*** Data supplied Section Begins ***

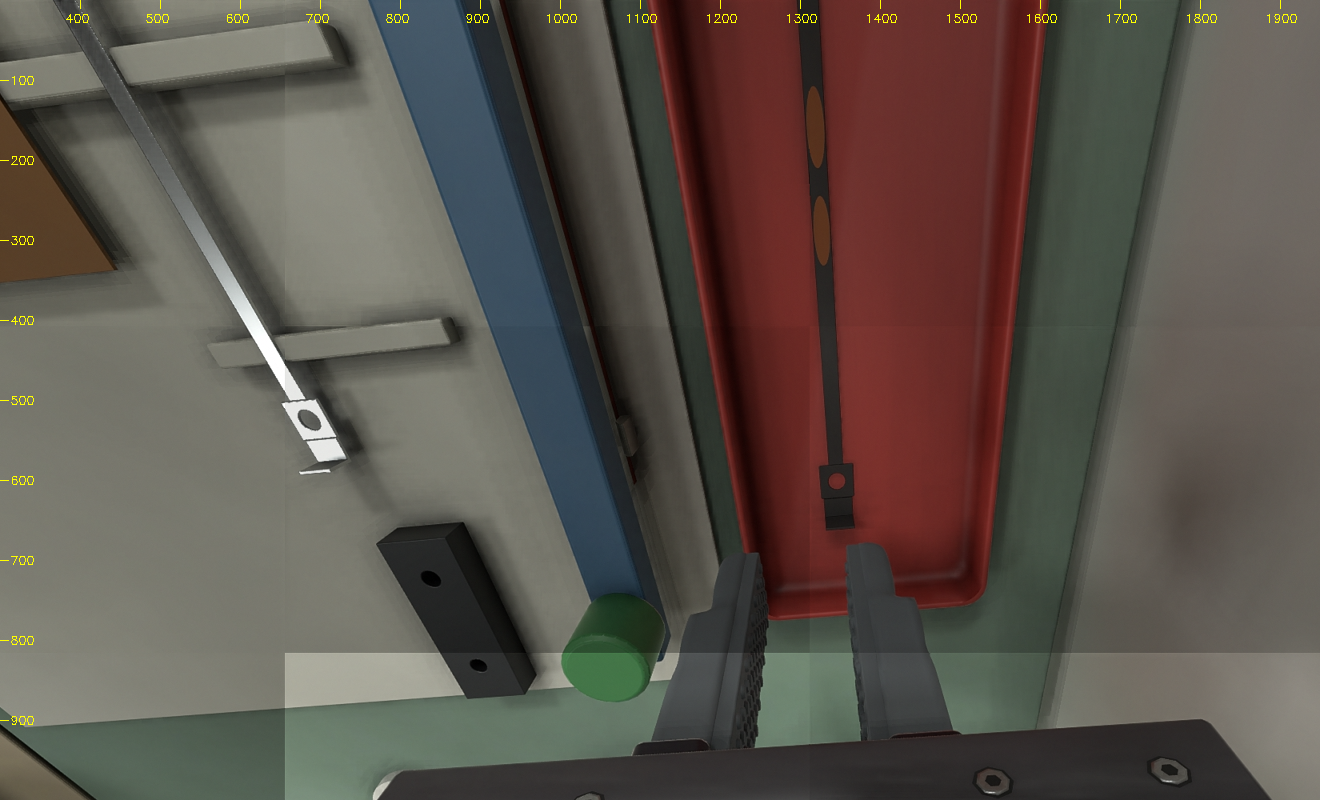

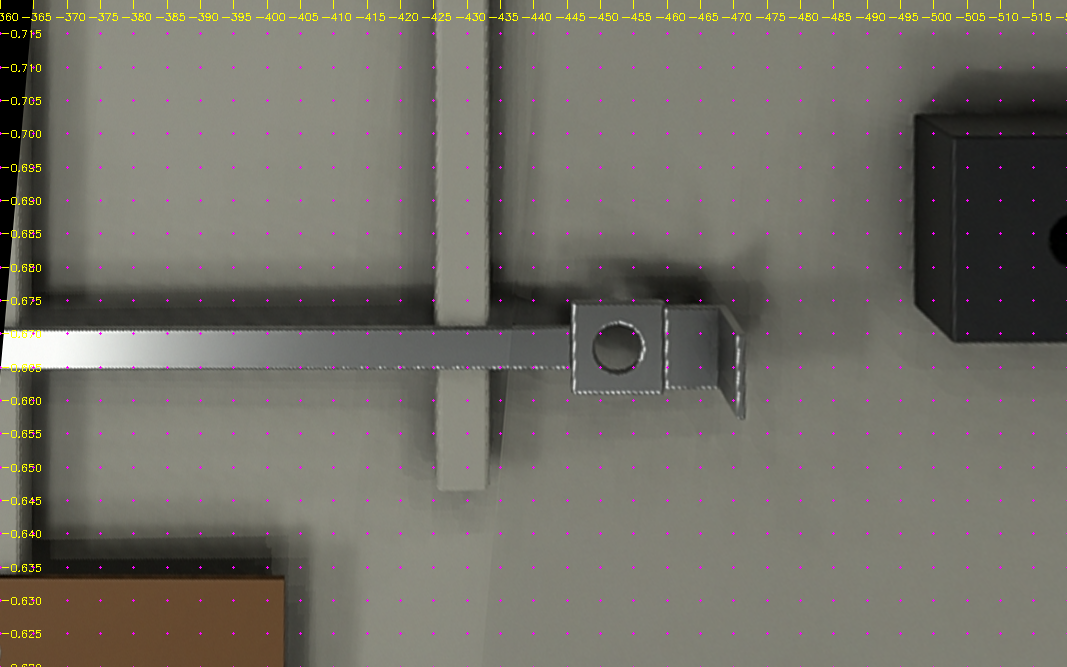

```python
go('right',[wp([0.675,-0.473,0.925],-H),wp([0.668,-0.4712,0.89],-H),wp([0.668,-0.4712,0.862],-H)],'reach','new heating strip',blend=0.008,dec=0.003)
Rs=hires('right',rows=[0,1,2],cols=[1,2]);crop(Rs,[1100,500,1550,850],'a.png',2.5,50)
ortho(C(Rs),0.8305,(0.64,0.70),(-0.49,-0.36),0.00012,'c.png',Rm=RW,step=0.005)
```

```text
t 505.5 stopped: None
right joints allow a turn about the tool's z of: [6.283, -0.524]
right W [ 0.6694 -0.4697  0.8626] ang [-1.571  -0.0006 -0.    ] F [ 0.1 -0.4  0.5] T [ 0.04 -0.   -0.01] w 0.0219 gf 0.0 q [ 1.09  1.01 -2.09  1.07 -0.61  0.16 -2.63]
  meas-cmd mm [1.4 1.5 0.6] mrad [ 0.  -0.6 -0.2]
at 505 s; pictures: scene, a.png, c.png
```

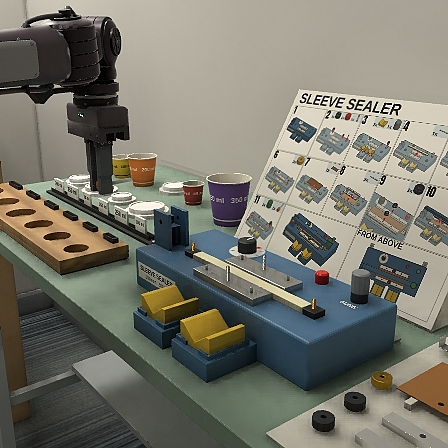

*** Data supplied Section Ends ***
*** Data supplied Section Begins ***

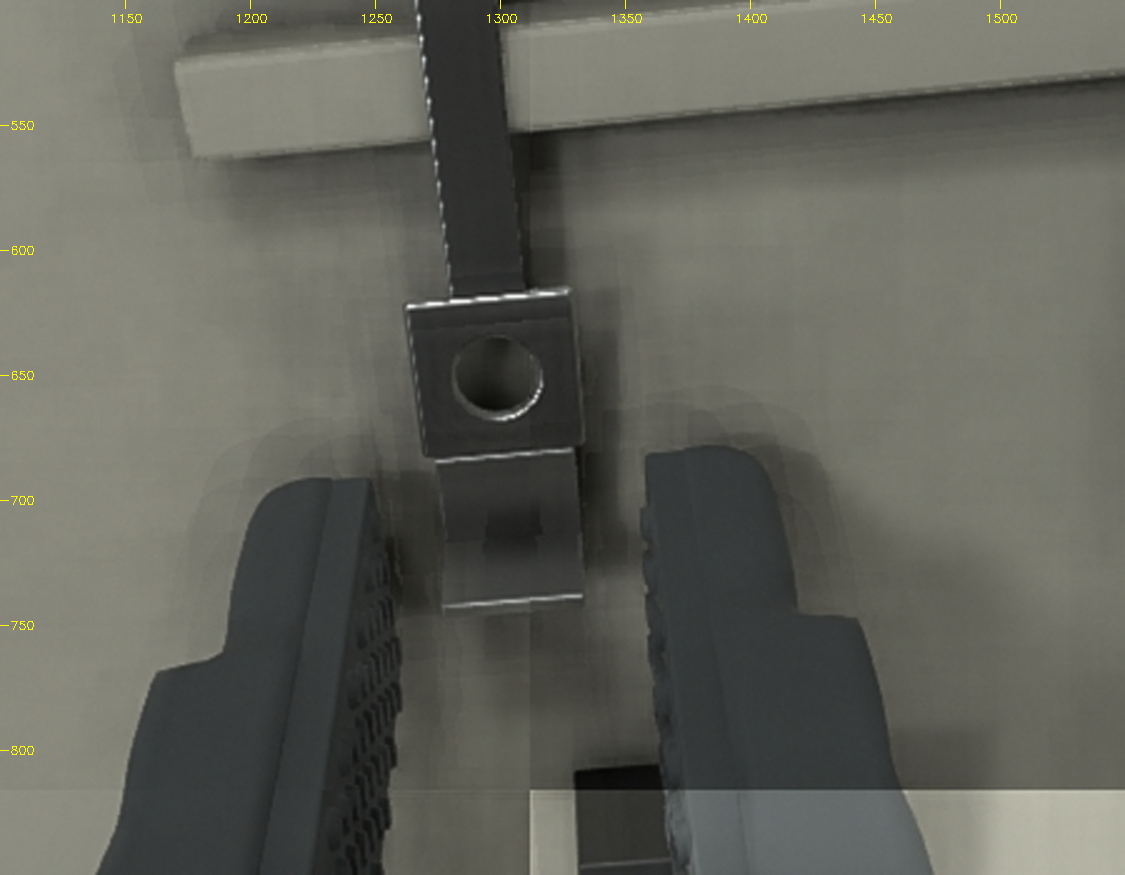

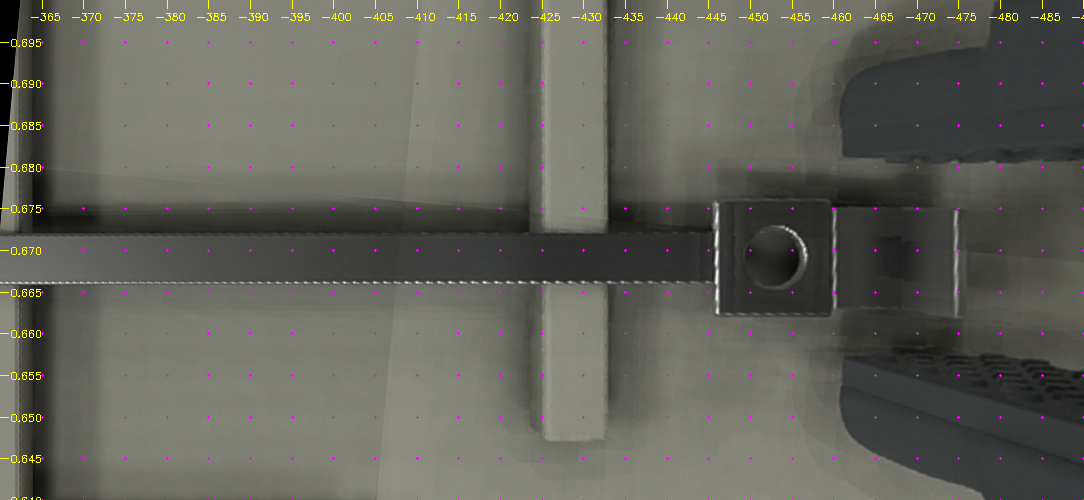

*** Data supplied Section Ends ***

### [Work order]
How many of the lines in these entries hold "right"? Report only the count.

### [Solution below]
4